Activation Failure: Diagnosis Checklist
Work through these in order. Stop at the first match.
1. Is the description vague?
"Helps with deployment" activates ~30% of the time. "ALWAYS invoke this skill when the user asks about deploying" activates ~100%.
Fix: Use the directive template:
<Domain> expert. ALWAYS invoke this skill when the user asks about
<trigger topics>. Do not <alternative action> directly -- use this
skill first.2. Is the task too simple?
Claude skips skills for one-liner requests. It only consults the skill registry for tasks it cannot easily handle directly. If you ask "create a git commit" and your commit-messages skill has a generic description, Claude will just commit.
Fix: Make the description more assertive. "Do not create git commits directly. ALWAYS use this skill first." Test with the exact phrasing real users would use, not idealized prompts.
3. Is disable-model-invocation set?
---
disable-model-invocation: true
---This hides the skill from auto-invocation entirely.
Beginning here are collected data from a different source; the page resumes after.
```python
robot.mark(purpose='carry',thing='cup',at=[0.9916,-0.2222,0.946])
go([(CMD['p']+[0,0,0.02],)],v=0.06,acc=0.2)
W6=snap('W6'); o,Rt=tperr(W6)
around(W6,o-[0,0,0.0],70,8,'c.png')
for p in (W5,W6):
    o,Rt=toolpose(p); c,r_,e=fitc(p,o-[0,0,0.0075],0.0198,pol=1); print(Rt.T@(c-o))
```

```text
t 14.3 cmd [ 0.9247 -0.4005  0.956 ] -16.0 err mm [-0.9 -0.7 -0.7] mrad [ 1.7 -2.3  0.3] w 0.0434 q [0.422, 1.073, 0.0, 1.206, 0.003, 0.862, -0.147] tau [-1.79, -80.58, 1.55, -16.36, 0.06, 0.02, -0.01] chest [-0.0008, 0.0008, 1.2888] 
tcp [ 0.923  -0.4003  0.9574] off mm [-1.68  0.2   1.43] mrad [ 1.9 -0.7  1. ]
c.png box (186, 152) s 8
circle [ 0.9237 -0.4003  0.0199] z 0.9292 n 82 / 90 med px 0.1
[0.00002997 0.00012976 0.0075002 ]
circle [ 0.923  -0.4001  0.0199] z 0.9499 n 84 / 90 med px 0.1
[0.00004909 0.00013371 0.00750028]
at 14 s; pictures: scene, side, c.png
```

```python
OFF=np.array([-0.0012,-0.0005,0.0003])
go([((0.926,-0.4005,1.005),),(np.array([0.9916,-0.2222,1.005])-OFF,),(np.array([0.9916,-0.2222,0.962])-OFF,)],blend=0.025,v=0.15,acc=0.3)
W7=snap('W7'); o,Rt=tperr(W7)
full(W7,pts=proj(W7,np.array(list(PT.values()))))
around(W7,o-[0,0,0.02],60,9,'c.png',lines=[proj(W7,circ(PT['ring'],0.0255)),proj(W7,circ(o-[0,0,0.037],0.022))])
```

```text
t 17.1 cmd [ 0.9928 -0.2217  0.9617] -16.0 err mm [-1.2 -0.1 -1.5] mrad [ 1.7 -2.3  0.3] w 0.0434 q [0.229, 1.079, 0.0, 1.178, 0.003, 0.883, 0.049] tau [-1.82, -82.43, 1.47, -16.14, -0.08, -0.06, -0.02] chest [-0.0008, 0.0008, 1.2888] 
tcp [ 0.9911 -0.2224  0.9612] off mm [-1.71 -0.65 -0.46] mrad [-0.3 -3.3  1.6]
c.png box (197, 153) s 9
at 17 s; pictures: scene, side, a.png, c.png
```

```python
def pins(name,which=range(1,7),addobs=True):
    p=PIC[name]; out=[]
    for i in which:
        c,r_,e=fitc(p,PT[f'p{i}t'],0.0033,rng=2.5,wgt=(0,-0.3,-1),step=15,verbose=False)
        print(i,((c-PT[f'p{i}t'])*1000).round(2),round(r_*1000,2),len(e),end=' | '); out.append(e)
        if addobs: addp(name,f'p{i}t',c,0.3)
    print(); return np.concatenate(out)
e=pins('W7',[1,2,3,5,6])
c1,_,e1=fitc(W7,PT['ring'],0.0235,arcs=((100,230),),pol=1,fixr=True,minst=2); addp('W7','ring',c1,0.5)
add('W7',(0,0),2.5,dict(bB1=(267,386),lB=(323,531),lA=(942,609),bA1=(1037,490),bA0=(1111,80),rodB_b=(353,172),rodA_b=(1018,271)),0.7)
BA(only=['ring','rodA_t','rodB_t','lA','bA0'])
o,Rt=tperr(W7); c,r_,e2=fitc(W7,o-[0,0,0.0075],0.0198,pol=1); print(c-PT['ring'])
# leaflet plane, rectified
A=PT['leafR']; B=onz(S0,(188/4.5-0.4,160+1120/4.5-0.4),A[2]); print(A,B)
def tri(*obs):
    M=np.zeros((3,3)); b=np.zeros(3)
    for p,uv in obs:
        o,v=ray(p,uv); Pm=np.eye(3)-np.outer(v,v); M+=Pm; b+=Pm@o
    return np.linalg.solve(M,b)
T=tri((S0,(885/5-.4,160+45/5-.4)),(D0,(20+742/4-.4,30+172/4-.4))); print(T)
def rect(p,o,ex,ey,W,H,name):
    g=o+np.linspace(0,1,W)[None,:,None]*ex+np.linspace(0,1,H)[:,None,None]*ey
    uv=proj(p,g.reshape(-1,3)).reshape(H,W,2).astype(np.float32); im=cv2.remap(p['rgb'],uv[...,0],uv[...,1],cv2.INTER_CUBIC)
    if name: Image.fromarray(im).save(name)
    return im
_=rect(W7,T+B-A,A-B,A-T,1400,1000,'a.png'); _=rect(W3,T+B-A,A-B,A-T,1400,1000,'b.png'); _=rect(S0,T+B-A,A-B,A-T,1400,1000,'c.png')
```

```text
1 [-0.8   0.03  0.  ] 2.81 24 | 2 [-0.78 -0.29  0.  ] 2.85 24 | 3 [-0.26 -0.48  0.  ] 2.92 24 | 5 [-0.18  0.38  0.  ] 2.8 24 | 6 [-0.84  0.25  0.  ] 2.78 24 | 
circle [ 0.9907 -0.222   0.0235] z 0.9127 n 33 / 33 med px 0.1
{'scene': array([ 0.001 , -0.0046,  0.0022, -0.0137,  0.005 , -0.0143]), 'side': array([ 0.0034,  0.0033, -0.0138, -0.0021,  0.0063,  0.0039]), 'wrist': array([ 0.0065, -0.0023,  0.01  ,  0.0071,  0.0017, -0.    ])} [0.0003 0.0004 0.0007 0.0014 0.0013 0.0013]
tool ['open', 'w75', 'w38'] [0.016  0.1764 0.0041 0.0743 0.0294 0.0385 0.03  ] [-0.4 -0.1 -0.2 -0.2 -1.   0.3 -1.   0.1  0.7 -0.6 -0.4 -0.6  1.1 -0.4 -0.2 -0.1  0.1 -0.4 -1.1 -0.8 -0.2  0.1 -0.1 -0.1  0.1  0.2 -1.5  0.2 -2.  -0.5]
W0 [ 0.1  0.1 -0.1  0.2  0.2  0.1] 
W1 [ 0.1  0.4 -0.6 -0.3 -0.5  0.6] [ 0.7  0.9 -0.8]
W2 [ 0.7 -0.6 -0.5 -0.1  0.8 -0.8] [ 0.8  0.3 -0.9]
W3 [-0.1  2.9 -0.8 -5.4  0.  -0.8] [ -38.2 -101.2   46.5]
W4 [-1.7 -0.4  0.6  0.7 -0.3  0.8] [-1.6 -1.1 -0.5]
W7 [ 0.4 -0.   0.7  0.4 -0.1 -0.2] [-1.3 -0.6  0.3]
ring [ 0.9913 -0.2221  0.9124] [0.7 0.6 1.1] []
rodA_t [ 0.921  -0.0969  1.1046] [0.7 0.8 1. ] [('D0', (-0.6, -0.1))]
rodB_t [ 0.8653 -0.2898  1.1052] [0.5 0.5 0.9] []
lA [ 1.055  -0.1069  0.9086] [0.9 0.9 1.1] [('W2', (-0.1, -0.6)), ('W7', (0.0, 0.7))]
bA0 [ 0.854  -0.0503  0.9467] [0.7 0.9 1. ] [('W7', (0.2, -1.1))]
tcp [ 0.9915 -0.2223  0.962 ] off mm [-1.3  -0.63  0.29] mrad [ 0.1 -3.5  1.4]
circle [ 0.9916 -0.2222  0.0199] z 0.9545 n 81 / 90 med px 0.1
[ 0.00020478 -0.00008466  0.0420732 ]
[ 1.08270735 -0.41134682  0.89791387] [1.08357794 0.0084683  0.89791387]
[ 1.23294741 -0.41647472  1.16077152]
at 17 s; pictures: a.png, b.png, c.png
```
Only manual /slash-command works. Check your frontmatter.
4. Is the description truncated?
The description field supports up to 1,024 characters, but Claude may not weight all of it equally. Content past ~200 characters has diminishing influence on invocation decisions.
Fix: Front-load trigger conditions. Put the ALWAYS/NEVER directives in the first 200 characters. Explanatory context goes at the end.
5. Is there a naming conflict?
Check the resolution order:
- Enterprise skills (
managed-settings.json) - Personal skills (
~/.claude/skills/) - Project skills (
.claude/skills/) - Plugin skills
A personal skill with the same name shadows your project skill silently.
6. Are project skills blocking global skills?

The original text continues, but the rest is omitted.